3. The effect of temperature on micro-arc oxidation
Micro-arc oxidation is different from anodic oxidation, and the required temperature range is wider. Generally, it is 10-90 degrees. The higher the temperature, the faster the film formation, but the roughness also increases. And the temperature is high, it will form moisture. Generally recommended at 20-60 degrees. Since the micro-arc oxidation is released in the form of heat energy, the temperature of the liquid rises rapidly. The micro-arc oxidation process must be equipped with a large-capacity heat exchange refrigeration system to control the bath temperature.
4. Effect of time on micro-arc oxidation
Micro-arc oxidation time is generally controlled at 10 ~ 60min. The longer the oxidation time, the better the density of the film, but its roughness also increases.
5. Cathode material
The cathode material can be stainless steel, carbon steel, nickel, etc. The above materials can be suspended or used as a cathode tank.
6. Effect of post-treatment on micro-arc oxidation
After micro-arc oxidation, the workpiece can be used directly without task processing, and can also be subjected to subsequent processing such as sealing, electrophoresis, and polishing.

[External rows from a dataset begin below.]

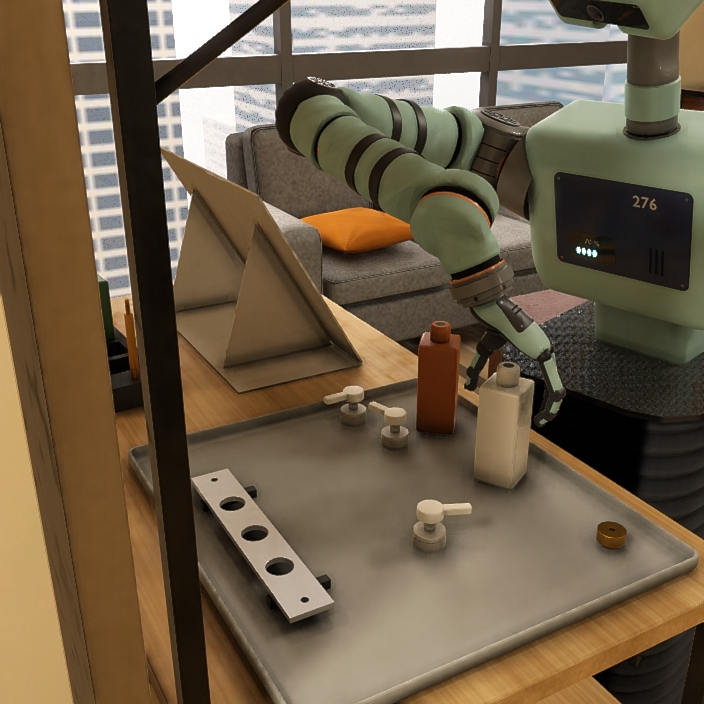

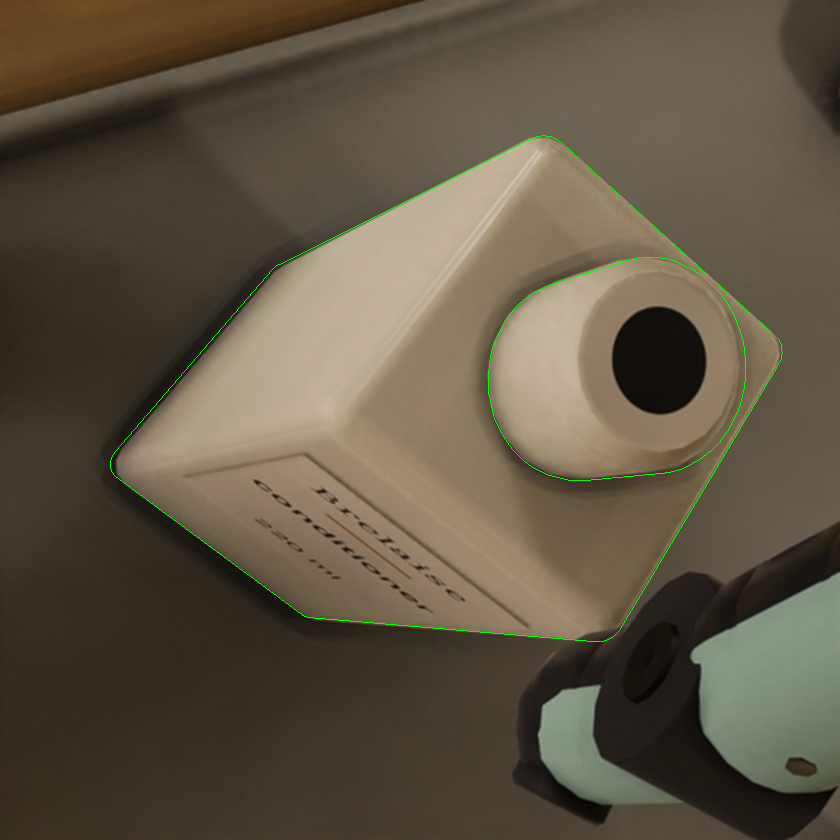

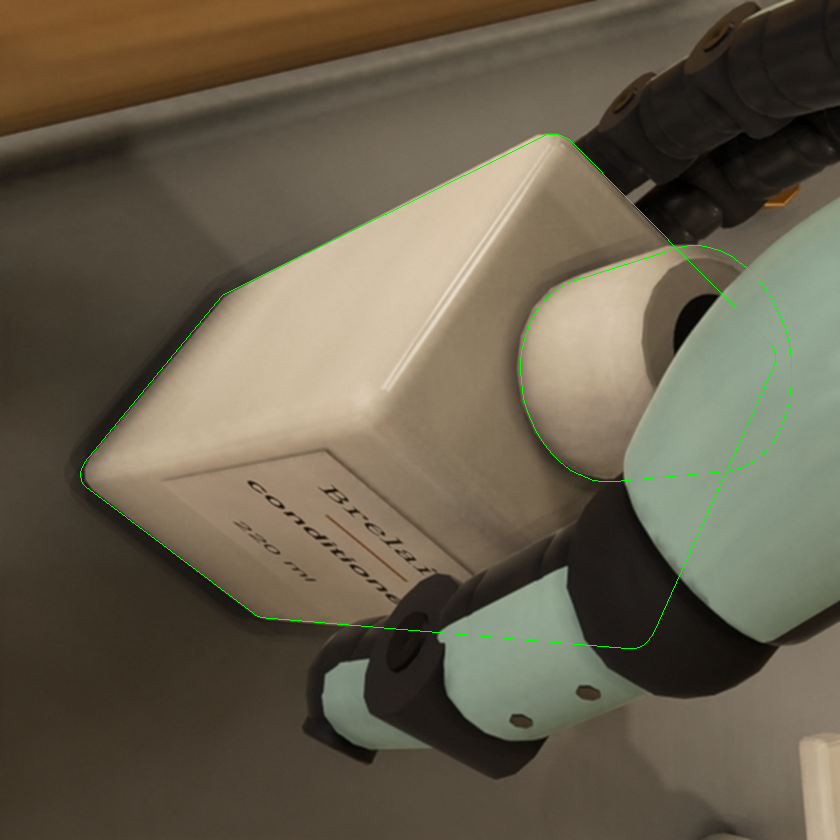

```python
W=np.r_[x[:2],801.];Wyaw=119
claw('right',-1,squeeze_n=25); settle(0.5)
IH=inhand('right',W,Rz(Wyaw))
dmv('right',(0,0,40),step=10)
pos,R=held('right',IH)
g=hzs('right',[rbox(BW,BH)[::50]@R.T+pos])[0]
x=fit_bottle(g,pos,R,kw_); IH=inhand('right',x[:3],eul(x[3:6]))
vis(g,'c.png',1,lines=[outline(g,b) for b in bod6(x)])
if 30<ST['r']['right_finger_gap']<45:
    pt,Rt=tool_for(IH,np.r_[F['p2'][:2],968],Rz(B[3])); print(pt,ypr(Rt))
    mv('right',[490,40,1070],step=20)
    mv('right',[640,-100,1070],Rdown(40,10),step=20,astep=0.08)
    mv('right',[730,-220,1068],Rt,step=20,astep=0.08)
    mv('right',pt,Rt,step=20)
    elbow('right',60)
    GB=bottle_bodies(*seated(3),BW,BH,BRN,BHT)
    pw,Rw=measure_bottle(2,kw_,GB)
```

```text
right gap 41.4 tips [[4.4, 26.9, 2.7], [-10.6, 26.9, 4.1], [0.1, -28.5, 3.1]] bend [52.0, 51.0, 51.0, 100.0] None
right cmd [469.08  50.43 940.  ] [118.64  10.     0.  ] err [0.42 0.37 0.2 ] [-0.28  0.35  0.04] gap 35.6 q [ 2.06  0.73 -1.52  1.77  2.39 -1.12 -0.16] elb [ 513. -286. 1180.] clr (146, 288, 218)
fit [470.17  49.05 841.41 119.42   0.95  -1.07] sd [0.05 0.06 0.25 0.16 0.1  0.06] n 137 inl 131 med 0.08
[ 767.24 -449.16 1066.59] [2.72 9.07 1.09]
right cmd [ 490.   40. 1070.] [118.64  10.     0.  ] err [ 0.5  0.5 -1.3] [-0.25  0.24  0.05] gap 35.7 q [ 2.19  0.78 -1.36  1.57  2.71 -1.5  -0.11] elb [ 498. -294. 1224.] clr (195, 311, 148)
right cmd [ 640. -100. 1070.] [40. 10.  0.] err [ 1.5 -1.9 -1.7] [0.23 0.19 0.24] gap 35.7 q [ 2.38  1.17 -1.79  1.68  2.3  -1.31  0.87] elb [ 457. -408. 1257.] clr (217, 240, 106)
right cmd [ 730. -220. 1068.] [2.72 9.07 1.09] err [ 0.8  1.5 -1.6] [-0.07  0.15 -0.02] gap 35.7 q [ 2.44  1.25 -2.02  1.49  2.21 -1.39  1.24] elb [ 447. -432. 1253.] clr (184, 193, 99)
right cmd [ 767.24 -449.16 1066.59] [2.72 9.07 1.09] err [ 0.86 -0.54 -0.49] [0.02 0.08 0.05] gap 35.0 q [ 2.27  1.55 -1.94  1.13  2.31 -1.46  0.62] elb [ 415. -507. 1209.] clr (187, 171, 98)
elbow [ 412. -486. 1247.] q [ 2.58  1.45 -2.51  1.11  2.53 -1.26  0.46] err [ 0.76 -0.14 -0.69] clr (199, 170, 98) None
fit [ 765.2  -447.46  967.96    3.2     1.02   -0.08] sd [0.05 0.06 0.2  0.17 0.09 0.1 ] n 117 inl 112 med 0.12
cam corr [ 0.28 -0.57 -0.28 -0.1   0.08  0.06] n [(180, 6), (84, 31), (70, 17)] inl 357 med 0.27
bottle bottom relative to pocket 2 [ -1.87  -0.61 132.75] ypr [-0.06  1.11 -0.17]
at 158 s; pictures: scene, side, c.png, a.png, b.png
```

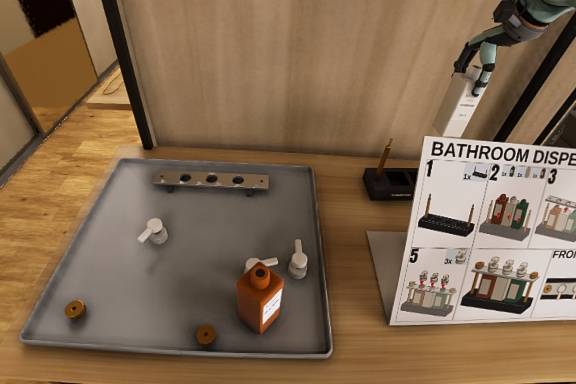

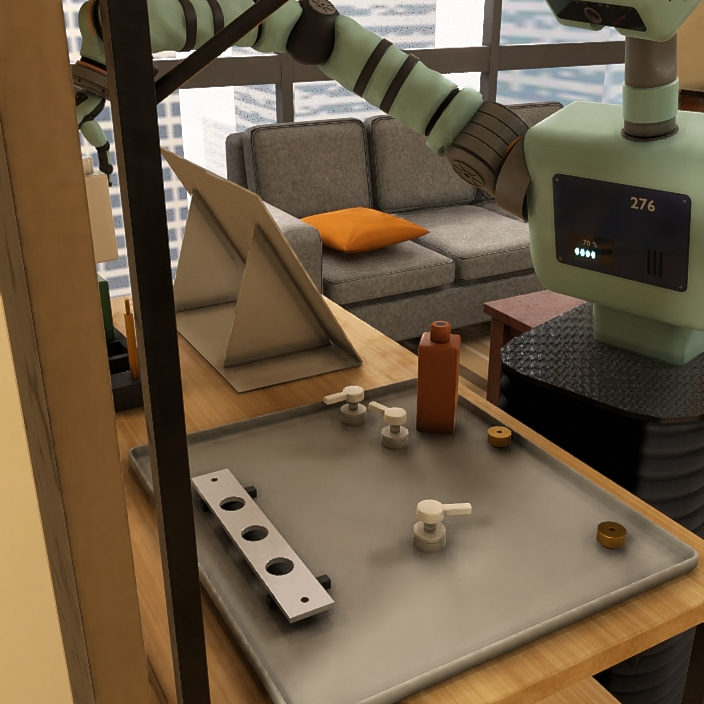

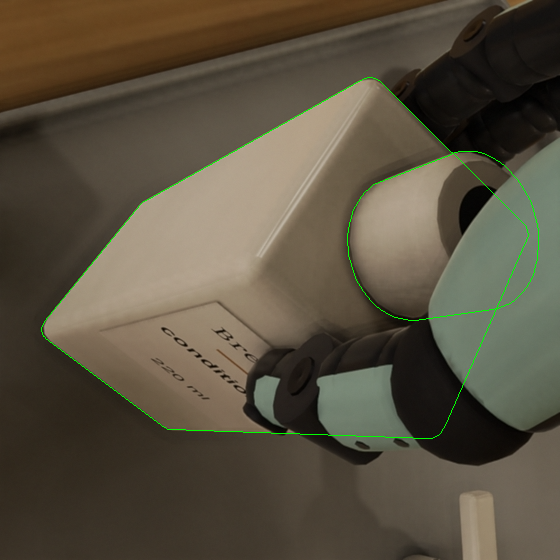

Advantages and disadvantages and scope of use
The ceramic film layer on the aluminum-based surface after micro-arc oxidation treatment has high hardness (HV>1200), strong corrosion resistance (CASS salt spray test>480h), good insulation (film resistance>100MΩ), and the film layer is combined with the base metal Strong, and has good wear resistance and thermal shock resistance. Micro-arc oxidation technology has strong process capability, and can obtain oxide film layers with different characteristics by changing process parameters to meet the needs of different purposes; it can also make the film layer have certain characteristics or show different colors by changing or adjusting the composition of the electrolyte ; The same workpiece can also be subjected to multiple micro-arc oxidation treatments with different electrolytes to obtain multiple layers of ceramic oxide films with different properties.
Since the micro-arc oxidation technology has the above advantages and characteristics, it has extremely broad application prospects in industrial fields such as machinery, automobiles, national defense, electronics, aerospace and civil construction. It can be mainly used for surface strengthening treatment of aluminum-based components with special requirements on wear resistance, corrosion resistance, thermal shock resistance, high insulation, etc.; it can also be used in construction and civil industries with high requirements for decoration, wear resistance and corrosion resistance The surface treatment of the aluminum substrate; can also be used for the surface strengthening treatment of special aluminum-based alloy materials that cannot be treated by conventional anodization. For example, aluminum-based pistons, piston seats, cylinders and other aluminum-based components of automobiles and other vehicles; various aluminum-based molds in the machinery and chemical industries, the inner walls of various aluminum cans, and various aluminum-based zeros in aircraft manufacturing Components such as warehouse floors, roller bars, rails, etc.; and various aluminum-based hardware products, fitness equipment, etc. in the civil industry.
There are still some shortcomings in the micro-arc oxidation technology, such as the study of process parameters and supporting equipment needs to be further improved; the oxidation voltage is much higher than the conventional aluminum anodization voltage, and safety protection measures must be taken during operation; and the electrolyte temperature rises Faster, need to be equipped with larger capacity refrigeration and heat exchange equipment.